All the evidence must normally be produced at a public hearing in the presence of the accused with a view to adversarial argument. Although there are exceptions to this principle, as a general rule Article 6 of the Convention requires that the defendant be given an adequate and proper opportunity to challenge the evidence against him (see the Van Mechelen and Others judgment, loc. cit., p. 711, § 51). It is further a requirement of fairness under Article 6 para. 1 of the Convention that the prosecution authorities disclose to the defence all material evidence for or against the accused (see the Edwards v. United Kingdom judgment of 16 December 1992, Series A no. 247-B, p. 35, § 36).

The Court notes that the Court of Appeal found that it had not appeared that the Public Prosecution Department had refused to provide information or that acts had been performed or findings had been made in the context of the investigation of the facts at issue which had not been laid down in formal records. The Court of Appeal further found no indications either in the applicant’s case-file or in the facts and circumstances argued by the defence that the formal records in casu were incomplete or that any methods of criminal investigation other than the usual methods had been deployed.

The Court further notes that it has not been argued nor has it appeared that the applicant’s conviction was based on evidence in respect of which he was not or not sufficiently able to exercise his defence rights under Article 6 §§ 1 and 3 of the Convention. In respect of the applicant’s request to add further evidence to his file, i.e. information allegedly withheld by the prosecution authorities, the Court cannot find that the decision by the Court of Appeal was unreasonable or arbitrary.

Furthermore, noting that the applicant was convicted following adversarial proceedings in the course of which he was given ample opportunity to state his case, to challenge the evidence before the trial courts and to submit whatever he found relevant for the outcome of the proceedings, the Court finds no indication that the criminal proceedings against the applicant fell short of the requirements of Article 6 of the Convention as regards fairness of proceedings.

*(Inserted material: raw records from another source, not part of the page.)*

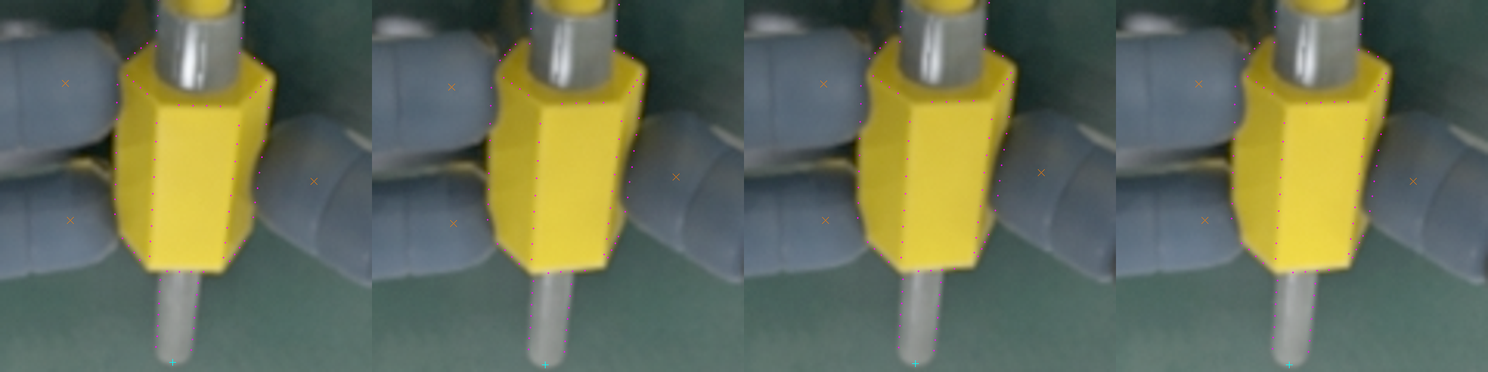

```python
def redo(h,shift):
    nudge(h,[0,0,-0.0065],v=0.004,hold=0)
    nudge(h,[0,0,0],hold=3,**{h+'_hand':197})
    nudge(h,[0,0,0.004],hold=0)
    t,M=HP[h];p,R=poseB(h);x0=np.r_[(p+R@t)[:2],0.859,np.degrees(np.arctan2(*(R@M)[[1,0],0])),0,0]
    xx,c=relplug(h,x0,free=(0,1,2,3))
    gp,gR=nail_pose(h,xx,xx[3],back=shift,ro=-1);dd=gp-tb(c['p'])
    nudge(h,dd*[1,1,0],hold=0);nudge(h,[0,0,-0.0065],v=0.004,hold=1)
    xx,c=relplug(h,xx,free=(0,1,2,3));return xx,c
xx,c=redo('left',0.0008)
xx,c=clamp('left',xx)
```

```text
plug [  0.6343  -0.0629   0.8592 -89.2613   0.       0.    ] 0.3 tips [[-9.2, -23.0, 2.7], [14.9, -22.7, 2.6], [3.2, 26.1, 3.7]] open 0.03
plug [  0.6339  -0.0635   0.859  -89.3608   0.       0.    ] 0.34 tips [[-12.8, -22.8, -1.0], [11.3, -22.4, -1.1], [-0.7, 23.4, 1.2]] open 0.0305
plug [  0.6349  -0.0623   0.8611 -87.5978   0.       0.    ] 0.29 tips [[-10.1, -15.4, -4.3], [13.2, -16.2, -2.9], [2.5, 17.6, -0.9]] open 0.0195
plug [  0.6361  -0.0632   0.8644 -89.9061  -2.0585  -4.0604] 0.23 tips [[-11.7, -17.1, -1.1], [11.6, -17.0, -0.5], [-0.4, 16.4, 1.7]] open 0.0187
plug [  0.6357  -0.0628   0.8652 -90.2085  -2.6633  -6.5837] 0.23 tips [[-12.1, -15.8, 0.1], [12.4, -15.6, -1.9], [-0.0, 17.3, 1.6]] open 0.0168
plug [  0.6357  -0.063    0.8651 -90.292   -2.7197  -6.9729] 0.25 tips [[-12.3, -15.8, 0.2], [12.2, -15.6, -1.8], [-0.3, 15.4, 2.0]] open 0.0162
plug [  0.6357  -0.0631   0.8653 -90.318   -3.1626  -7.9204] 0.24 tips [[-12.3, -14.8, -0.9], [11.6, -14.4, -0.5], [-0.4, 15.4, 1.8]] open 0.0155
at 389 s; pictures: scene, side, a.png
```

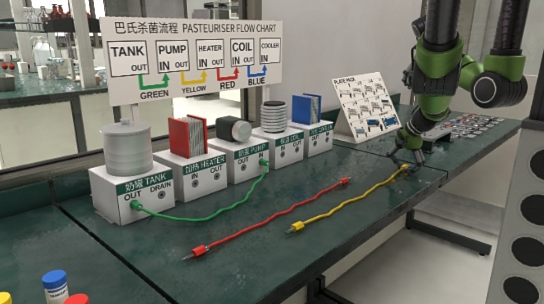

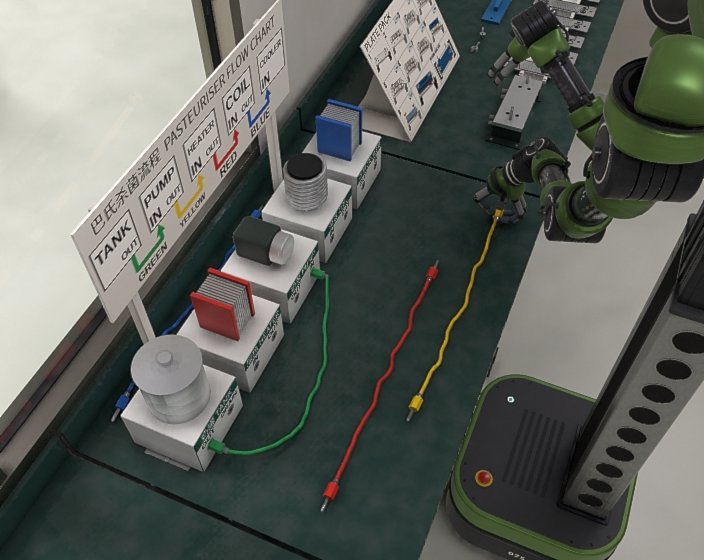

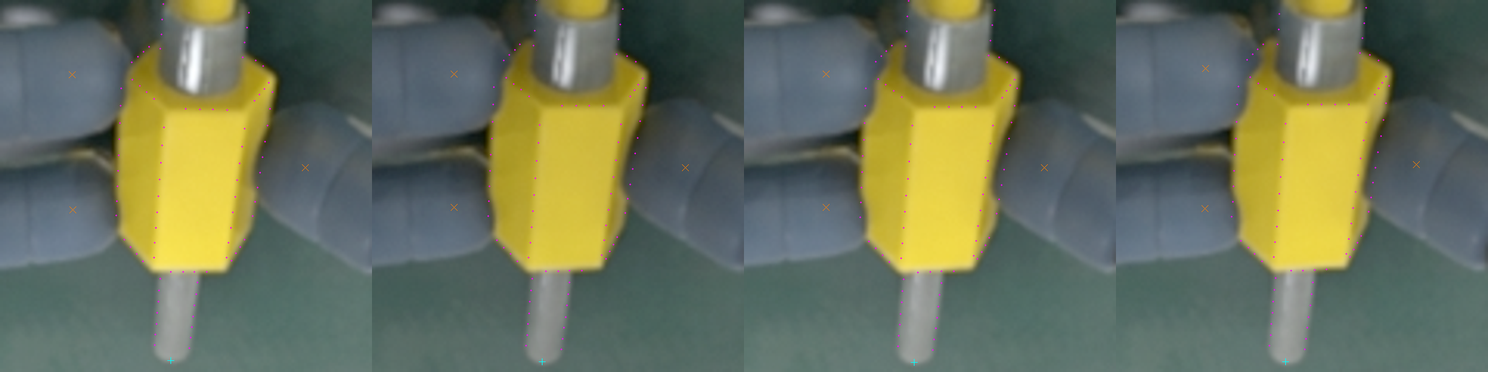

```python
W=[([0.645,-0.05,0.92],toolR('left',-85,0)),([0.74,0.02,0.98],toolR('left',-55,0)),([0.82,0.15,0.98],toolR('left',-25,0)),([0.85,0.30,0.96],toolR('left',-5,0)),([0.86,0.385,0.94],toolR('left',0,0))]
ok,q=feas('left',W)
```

It follows that the application must be rejected for being manifestly ill-founded within the meaning of Article 35 § 3 of the Convention.

For these reasons, the Court, unanimously,

DECLARES THE APPLICATION INADMISSIBLE .

Michael O’Boyle Elisabeth Palm Registrar President

[*]  Criminal investigation team in the District of The Hague, which at the relevant time investigated Colombian-Dutch organisations involved in the importation and distribution of cocaine in the Netherlands.